Ein gelernter Fotokaufmann, der nicht nur Sängerknabe war, sondern später deren Präsident. Ein Wirtschaftskammerfunktionär, dessen Achse zum langjährigen Bürgermeister Michael Häupl (SPÖ) legendär war - und mit dem er die Saison an der Alten Donau traditionell mittels Bootsausflug eröffnete. Walter Nettig war in der Wirtschaft und der Politik in Wien über Jahre hinweg eine prägende Figur. Nun ist er im Alter von 85 Jahren verstorben.
Die Sängerknaben begleiten den am 7. Juni 1935 geborenen Wiener seit früher Kindheit, als er selbst Mitglied im Chor war. "Ich bin seit meinem neunten Lebensjahr berufstätig", erinnerte sich Nettig in einem früheren APA-Interview an die "dichte Zeit" samt Stimmtrainings, Reisen und Internatsleben. 2008 folgte eine Rückkehr zu den Wurzeln: Er wurde für einige Jahre selbst Präsident des Vereins der Wiener Sängerknaben.
Australien
Zwischen Karriere als singender Jüngling und Präsidentschaft lag ein abwechslungsreiches Leben. Nach seiner Jugendzeit bei den Sängerknaben absolvierte der spätere Kommunalpolitiker zunächst eine Ausbildung im Fotobereich und ging dann nach Australien, wo er sich unter anderem als Zuckerrohrschneider verdingte. Dies seien einige der schönsten Jahre seines Lebens gewesen, beteuerte er stets.
In den USA absolvierte Nettig später ein zweijähriges Handelsstudium und jobbte nebenbei bei einem Film- und Fotounternehmen in Hollywood. Berufsbedingt habe er dort etwa Elvis Presley in der "Ed Sullivan Show" nicht nur via Bildschirm erleben dürfen. Zurück in Österreich baute Nettig seine eigene Fotofirma auf.

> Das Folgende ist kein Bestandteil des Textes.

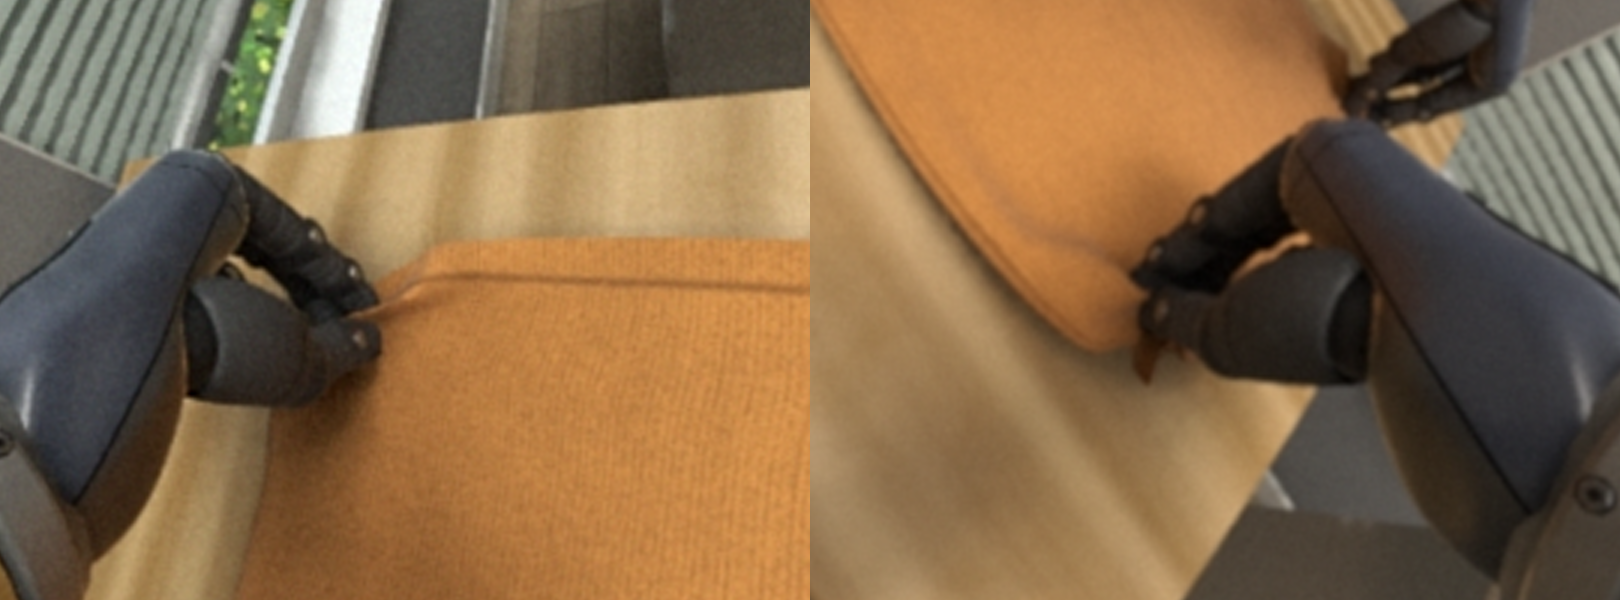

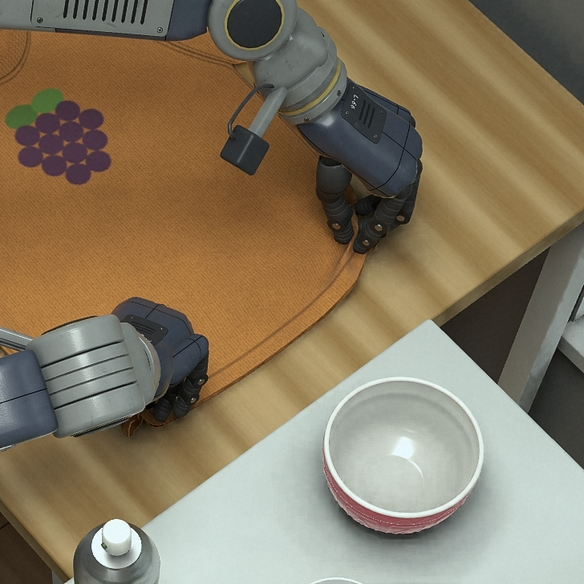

Das erste Geschäft im niederösterreichischen Traiskirchen eröffnete er 1958. Die erste Filiale in der Bundeshauptstadt folgte drei Jahre später. Bis Anfang der 1990er-Jahre, als er sich zum Verkauf des Unternehmens entschloss, war die Kette auf insgesamt 27 Shops angewachsen.
Politiker in Wien
Zu jener Zeit war Nettig längst für Politik und Wirtschaft tätig. In die Wiener Kammer kam der Vater zweier Töchter 1970, 22 Jahre später wurde er zum Präsidenten gekürt - ein Amt, das er Ende 2004 an Brigitte Jank übergab. In die Kommunalpolitik stieg Nettig 1987 für die Volkspartei als Gemeinderat ein, 1989 folgte er Erhard Busek als Stadtrat nach. Nach der Wahlniederlage der ÖVP im Jahr 1991 kehrte er als Abgeordneter in das Stadtparlament zurück, dem er bis 1996 angehörte. Nettig wurde von Häupl zudem zum Sonderbeauftragten für Außenwirtschaftsfragen ernannt.